This cache sits right before the DDR, and is tightly coupled
with the memory controller. The clients using this cache request
their slices from this system cache, make it active, and can then
start using it.
There is a fundamental assumption that non-coherent devices can't
access caches. This change adds an exception where they *can* use
some level of cache despite still being non-coherent overall.
The coherent devices that use cacheable memory, and CPU make use of
this system cache by default.
Looking at memory types, we have following -
a) Normal uncached :- MAIR 0x44, inner non-cacheable,
outer non-cacheable;
b) Normal cached :- MAIR 0xff, inner read write-back non-transient,
outer read write-back non-transient;
attribute setting for coherenet I/O devices.
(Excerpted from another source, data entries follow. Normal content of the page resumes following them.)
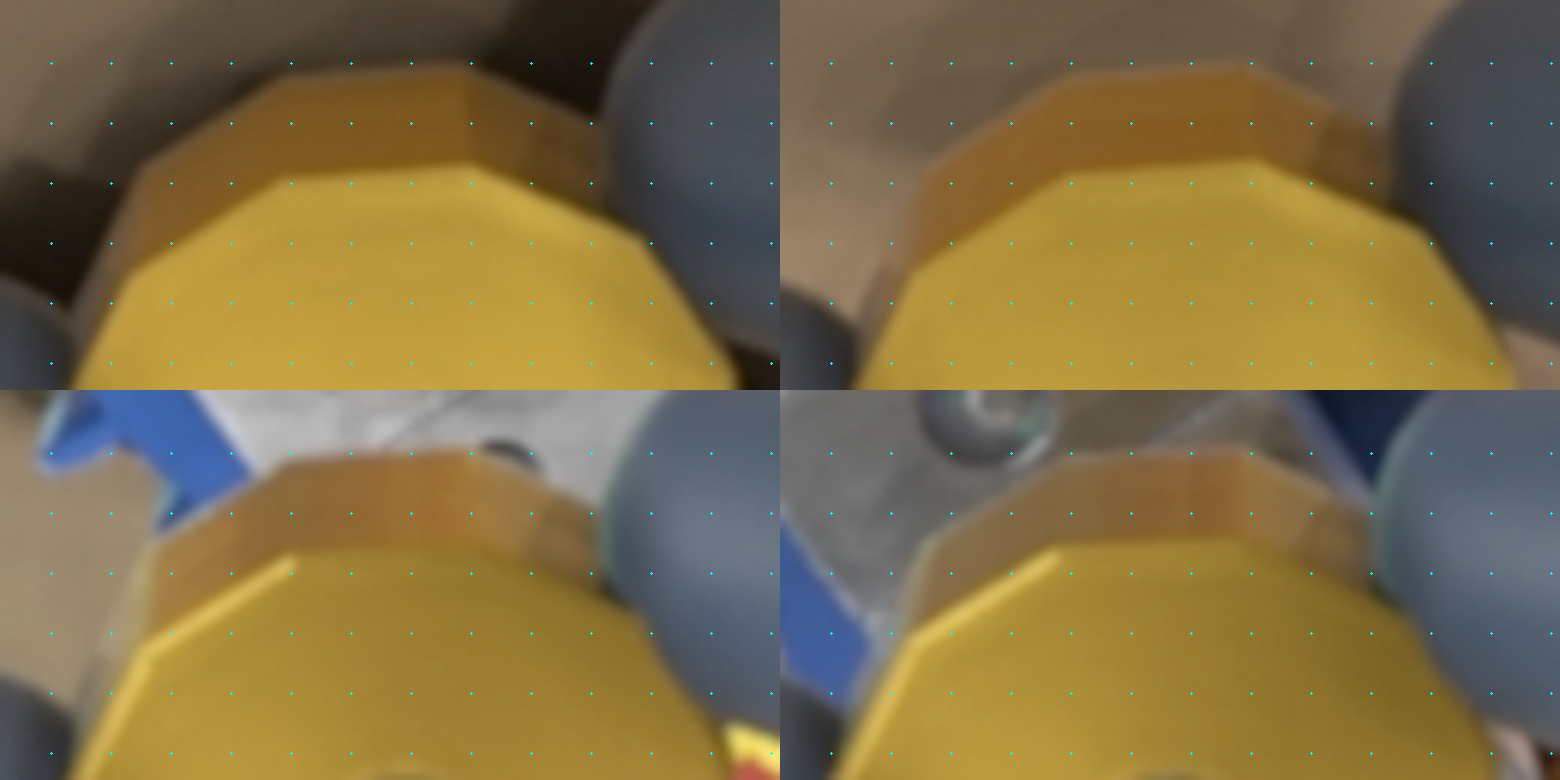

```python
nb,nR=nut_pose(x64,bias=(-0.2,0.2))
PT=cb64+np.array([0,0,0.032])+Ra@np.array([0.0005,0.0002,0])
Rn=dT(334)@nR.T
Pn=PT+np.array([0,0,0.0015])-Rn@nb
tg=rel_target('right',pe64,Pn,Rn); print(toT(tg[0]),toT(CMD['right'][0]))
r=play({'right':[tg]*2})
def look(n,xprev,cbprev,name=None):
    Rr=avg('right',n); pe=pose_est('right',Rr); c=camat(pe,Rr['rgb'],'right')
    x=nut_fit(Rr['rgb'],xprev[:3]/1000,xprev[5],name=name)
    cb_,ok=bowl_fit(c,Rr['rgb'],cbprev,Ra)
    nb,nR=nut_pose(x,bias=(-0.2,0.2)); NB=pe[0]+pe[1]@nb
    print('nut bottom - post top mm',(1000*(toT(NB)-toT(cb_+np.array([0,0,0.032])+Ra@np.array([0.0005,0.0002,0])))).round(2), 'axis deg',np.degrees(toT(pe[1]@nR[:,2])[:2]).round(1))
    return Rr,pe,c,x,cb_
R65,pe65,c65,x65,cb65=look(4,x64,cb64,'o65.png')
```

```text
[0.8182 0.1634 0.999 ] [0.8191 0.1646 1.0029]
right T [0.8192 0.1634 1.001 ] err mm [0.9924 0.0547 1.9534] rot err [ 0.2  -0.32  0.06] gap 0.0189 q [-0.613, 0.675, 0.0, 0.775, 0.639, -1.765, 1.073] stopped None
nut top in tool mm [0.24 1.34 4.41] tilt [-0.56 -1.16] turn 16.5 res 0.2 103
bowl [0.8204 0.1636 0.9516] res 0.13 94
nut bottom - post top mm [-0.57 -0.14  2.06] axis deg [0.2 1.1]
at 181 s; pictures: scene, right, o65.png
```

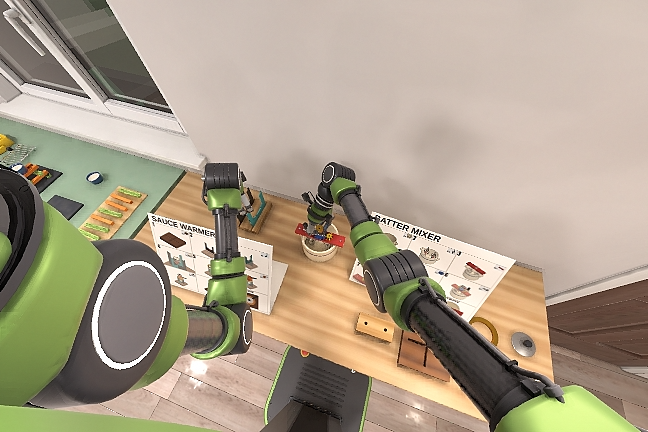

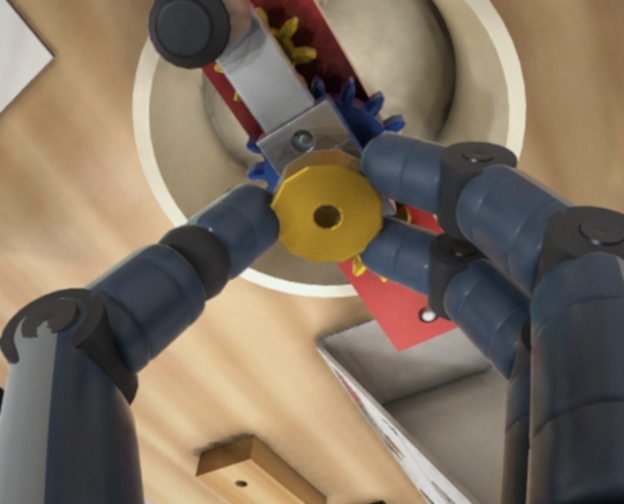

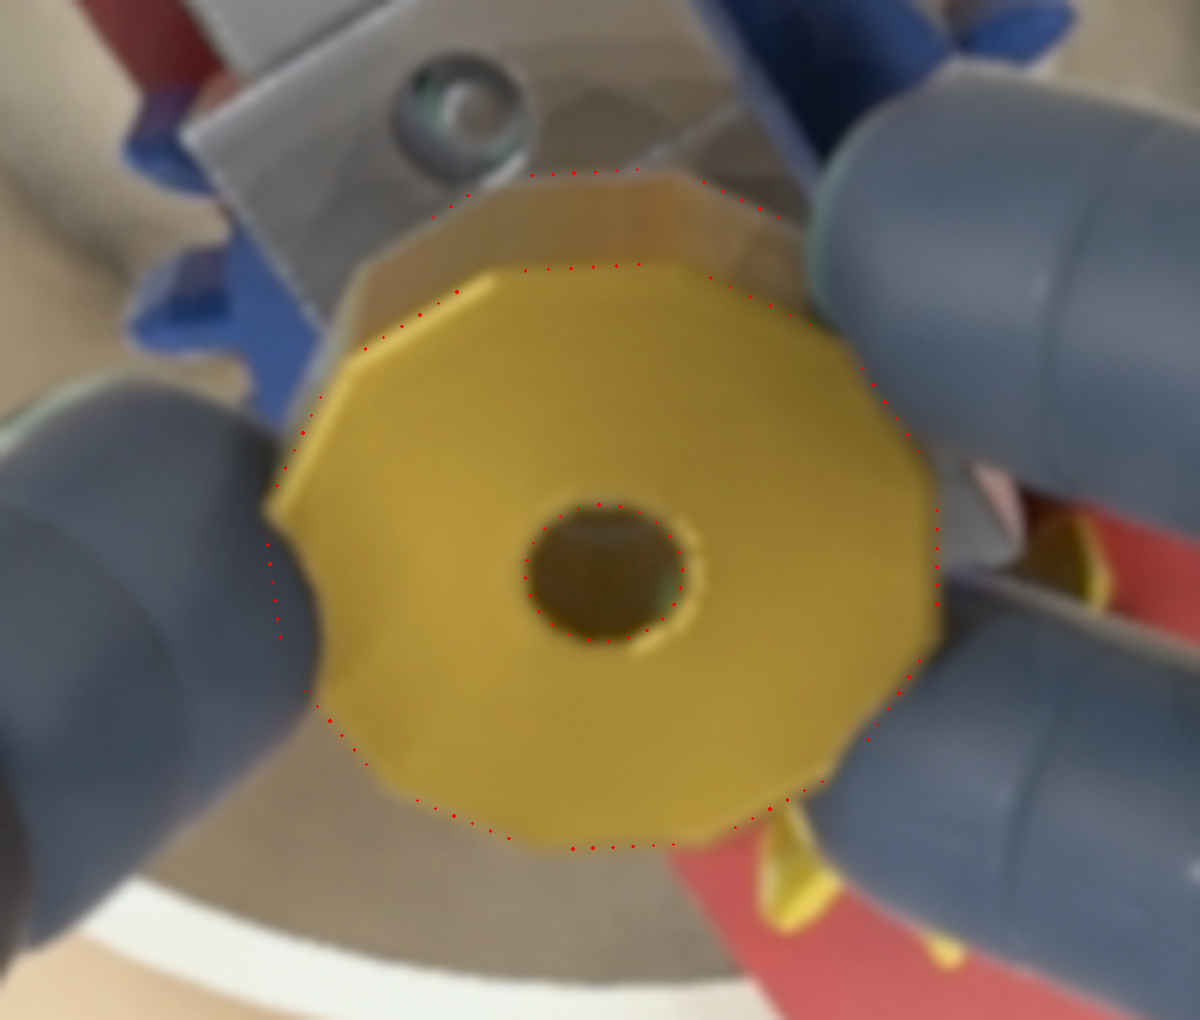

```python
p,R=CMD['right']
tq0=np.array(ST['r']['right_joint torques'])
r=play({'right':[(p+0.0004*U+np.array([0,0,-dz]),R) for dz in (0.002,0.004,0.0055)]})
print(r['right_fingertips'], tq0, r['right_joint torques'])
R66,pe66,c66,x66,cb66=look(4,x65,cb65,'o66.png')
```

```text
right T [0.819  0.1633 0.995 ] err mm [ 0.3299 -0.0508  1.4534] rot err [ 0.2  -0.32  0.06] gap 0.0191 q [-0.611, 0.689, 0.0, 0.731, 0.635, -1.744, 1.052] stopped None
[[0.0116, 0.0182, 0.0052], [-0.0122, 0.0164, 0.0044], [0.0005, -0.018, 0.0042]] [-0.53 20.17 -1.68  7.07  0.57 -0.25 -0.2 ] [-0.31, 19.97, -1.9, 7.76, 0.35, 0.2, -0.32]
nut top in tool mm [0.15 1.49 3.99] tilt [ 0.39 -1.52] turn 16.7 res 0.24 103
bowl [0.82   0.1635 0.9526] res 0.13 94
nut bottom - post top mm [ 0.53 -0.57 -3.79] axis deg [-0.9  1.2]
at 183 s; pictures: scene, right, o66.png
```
and, for non-coherent i/o devices that can allocate in system cache
another type gets added -
c) Normal sys-cached :- MAIR 0xf4, inner non-cacheable,
outer read write-back non-transient
Coherent I/O devices use system cache by marking the memory as
normal cached.
Non-coherent I/O devices should mark the memory as normal
sys-cached in page tables to use system cache.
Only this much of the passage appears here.